Beginning students of Ancient Greek soon learn that the agent of a passive verb is marked with the preposition ὑπό followed by the genitive. Then, of course, the exceptions come to light. The most common of these is the dative of agent, which, for the beginner at least, may be explained away as occurring with perfect passives and -τέος verbals. Later, however, one comes across other irregularities, notably the use of prepositions other than ὑπό+G. The conditions that motivate these apparently anomalous agent markers have not yet been satisfactorily explained. The aim of this book is to do so.
I begin with an introductory chapter that lays a theoretical foundation for the work and discusses the reasons why these passive-with-agent constructions (PACs) occur in the first place. In Chapter 2, I move on to Homer, as the Iliad and Odyssey represent the earliest texts that are syntactically complex enough to have PACs. Because the Homeric data are so different from the later evidence – in particular, these constructions are far less common in Homer – they are best dealt with separately. Next, in Chapter 3, I look at the dative of agent.

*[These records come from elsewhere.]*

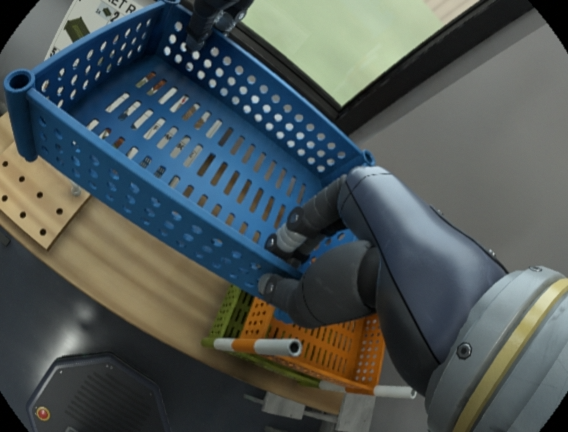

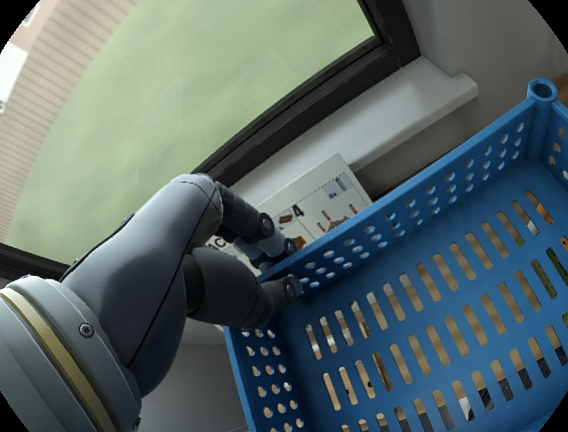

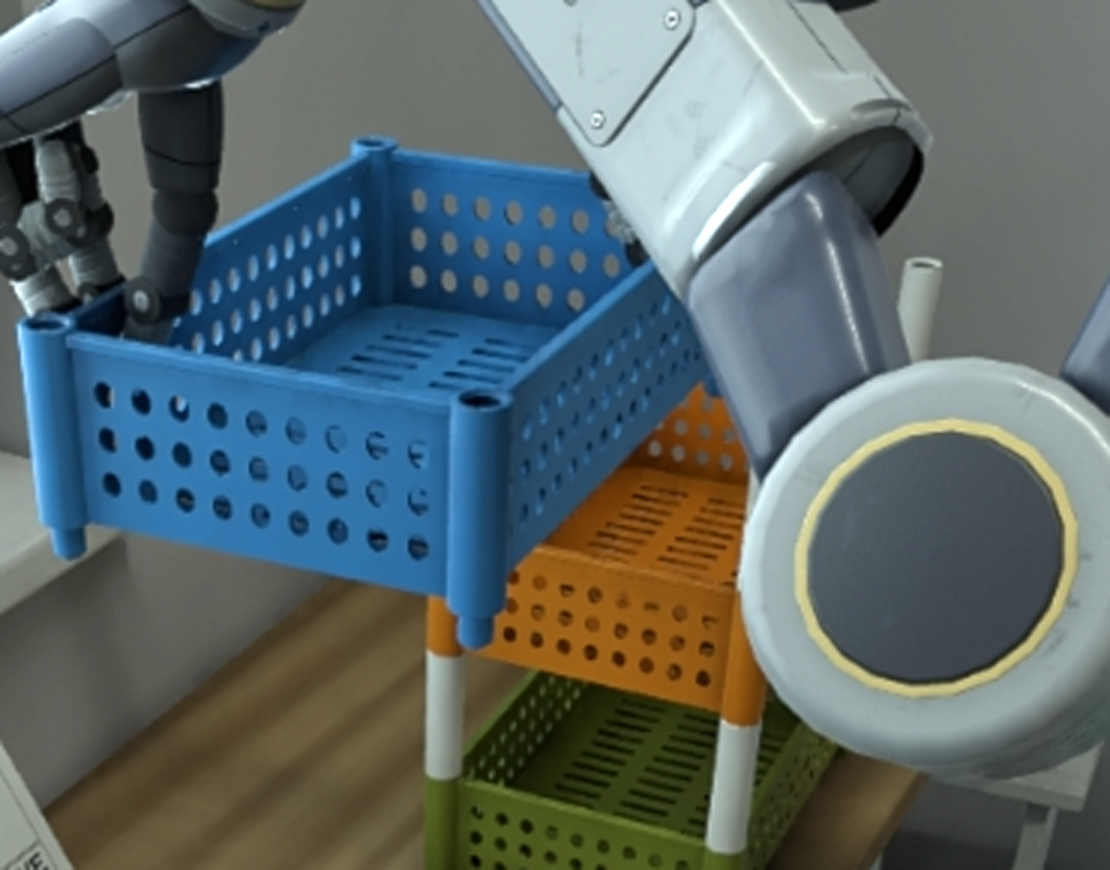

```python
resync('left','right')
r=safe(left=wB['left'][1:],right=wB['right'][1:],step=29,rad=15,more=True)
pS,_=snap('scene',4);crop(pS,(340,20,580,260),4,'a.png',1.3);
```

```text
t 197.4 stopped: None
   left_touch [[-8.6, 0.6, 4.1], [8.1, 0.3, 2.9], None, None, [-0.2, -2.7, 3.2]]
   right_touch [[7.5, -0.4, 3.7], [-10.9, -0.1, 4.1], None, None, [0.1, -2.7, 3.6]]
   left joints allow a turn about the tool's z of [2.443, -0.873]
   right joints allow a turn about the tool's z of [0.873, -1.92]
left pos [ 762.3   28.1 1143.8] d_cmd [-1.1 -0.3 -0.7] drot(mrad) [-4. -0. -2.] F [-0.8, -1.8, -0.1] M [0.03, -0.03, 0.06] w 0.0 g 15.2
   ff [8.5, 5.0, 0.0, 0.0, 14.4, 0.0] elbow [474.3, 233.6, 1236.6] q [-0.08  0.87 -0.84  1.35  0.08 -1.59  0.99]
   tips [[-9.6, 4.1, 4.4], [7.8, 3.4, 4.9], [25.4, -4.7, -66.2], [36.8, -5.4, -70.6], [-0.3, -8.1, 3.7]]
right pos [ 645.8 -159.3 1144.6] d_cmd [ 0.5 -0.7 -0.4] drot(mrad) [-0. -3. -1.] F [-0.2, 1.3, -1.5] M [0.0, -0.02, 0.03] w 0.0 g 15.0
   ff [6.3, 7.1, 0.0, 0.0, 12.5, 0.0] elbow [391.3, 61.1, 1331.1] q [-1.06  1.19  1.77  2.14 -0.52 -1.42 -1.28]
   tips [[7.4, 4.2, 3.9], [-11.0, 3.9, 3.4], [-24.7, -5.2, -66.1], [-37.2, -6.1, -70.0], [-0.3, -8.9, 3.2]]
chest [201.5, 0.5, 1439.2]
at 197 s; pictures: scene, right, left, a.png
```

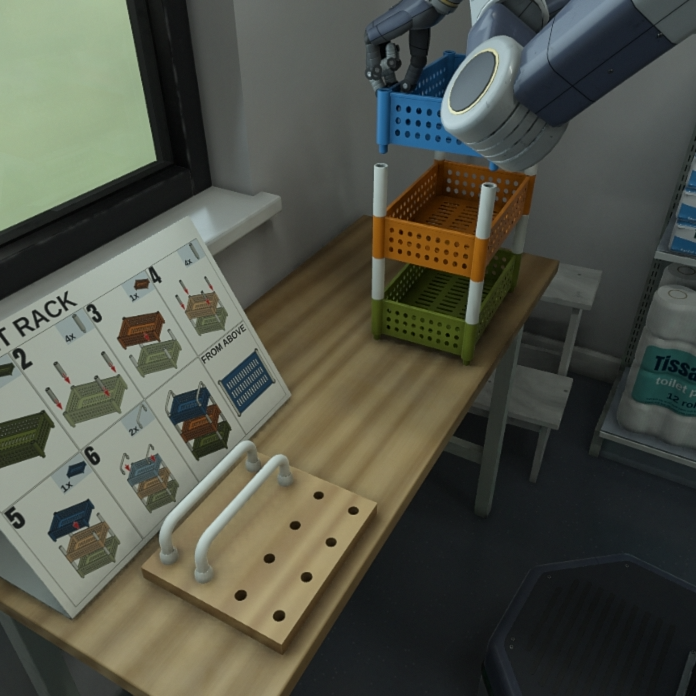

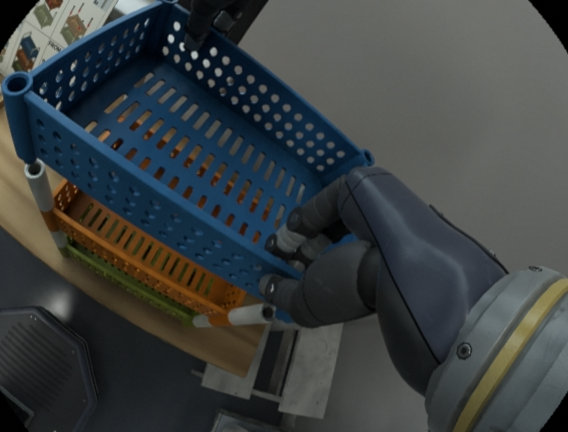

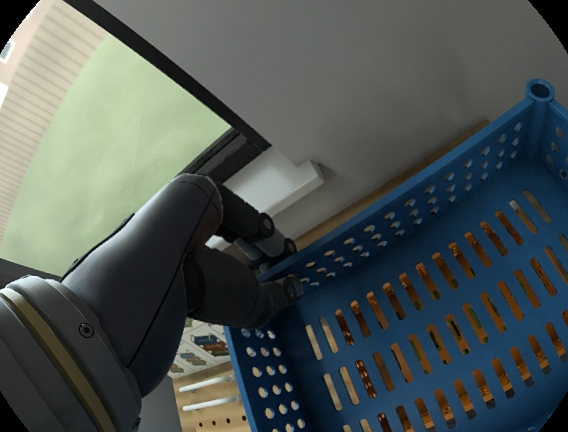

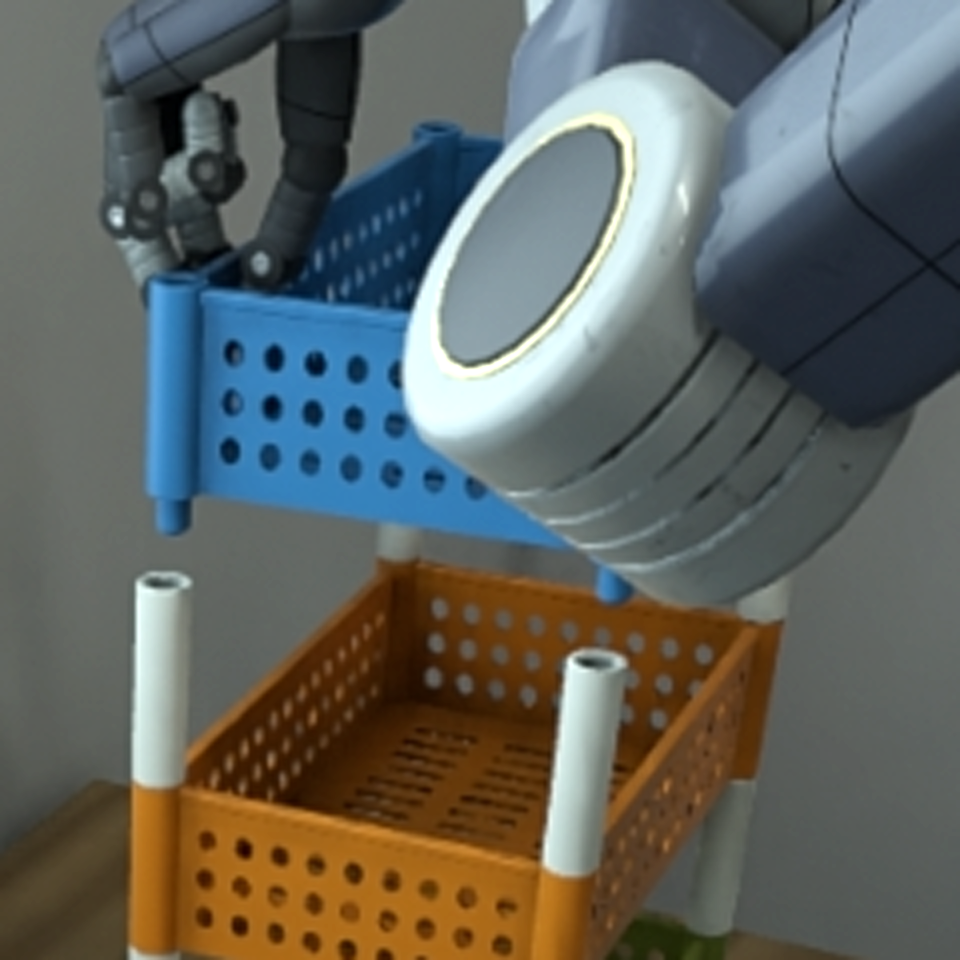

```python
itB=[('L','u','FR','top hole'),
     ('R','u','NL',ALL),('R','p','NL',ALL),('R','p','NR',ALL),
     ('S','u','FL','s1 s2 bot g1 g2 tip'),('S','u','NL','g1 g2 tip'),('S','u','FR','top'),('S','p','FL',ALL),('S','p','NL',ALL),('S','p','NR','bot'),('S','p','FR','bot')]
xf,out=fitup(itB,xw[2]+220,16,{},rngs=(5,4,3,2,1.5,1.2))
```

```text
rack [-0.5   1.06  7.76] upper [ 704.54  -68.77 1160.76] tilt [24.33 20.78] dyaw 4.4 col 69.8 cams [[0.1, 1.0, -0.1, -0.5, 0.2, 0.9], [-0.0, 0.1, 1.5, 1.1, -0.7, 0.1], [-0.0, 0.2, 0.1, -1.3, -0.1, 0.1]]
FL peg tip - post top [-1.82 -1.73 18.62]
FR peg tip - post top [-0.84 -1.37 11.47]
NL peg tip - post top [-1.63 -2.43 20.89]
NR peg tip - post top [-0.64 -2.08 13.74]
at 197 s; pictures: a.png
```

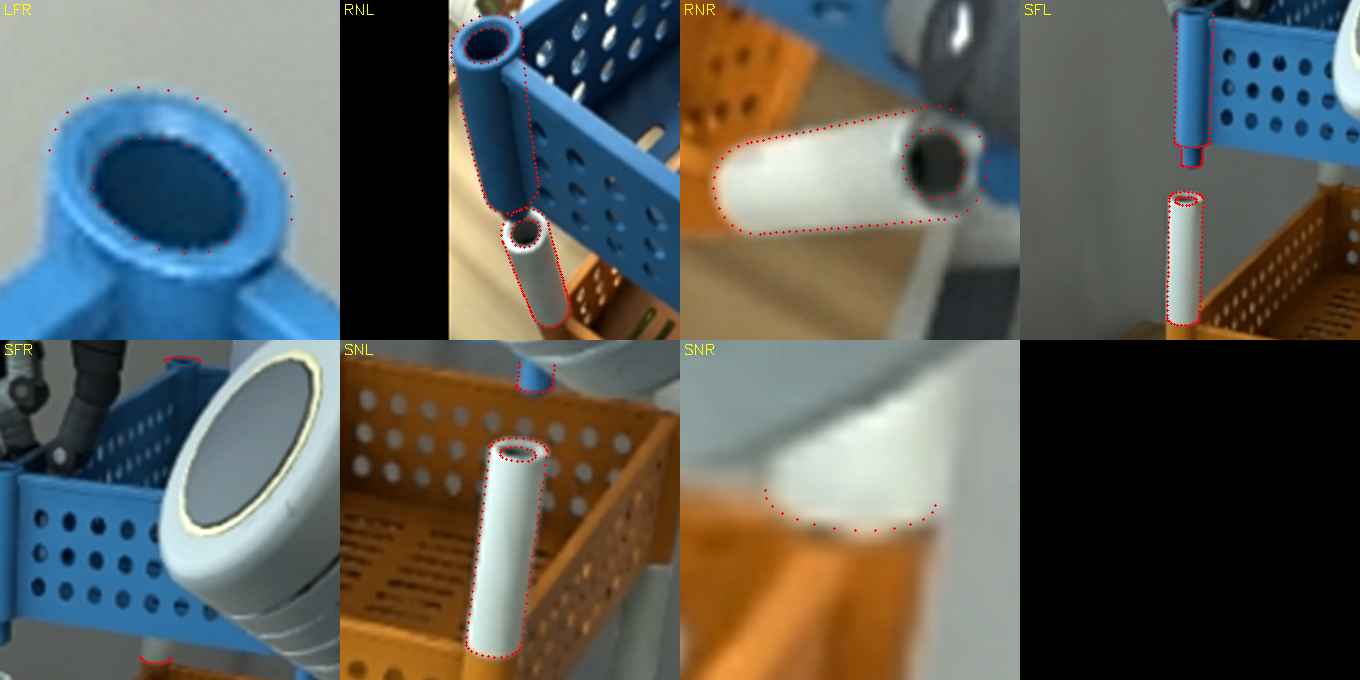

While ὑπό is by far the most common agent marker in classical Greek prose, other prepositions do occur in its place. In this chapter, I will explore the linguistic motivation for these non-standard agent markers. Generally speaking, there are two factors that affect the selection of agent markers. The more important is the semantic field to which the verb belongs: verbs of sending and giving often use an ablatival preposition like ἐκ or παρά+G; verbs of thinking often use a locatival preposition like πρός or παρά+D. The second, lesser factor concerns the syntax of the verb: participles sometimes take different agent markers than would finite verbs. The body of this chapter will examine the works of six major prose authors in turn (Herodotus, Thucydides, Xenophon, Lysias, Plato, and Demosthenes) to demonstrate how these two factors affect the expression of the agent.
Survey of earlier literature
Scholarship on this question has been surprisingly scarce. Aside from the section in Kühner–Gerth (1898) on the uses of prepositions generally, the chief existing studies are Schwyzer’s lengthy article on agent constructions (1943) and a brief article on agenthood by Luraghi (2000). Both Kühner–Gerth and Schwyzer suffer from a failure to address the conditions under which non-standard agent markers are used. They merely offer lists of examples, and vague statements as to their distribution in the various authors.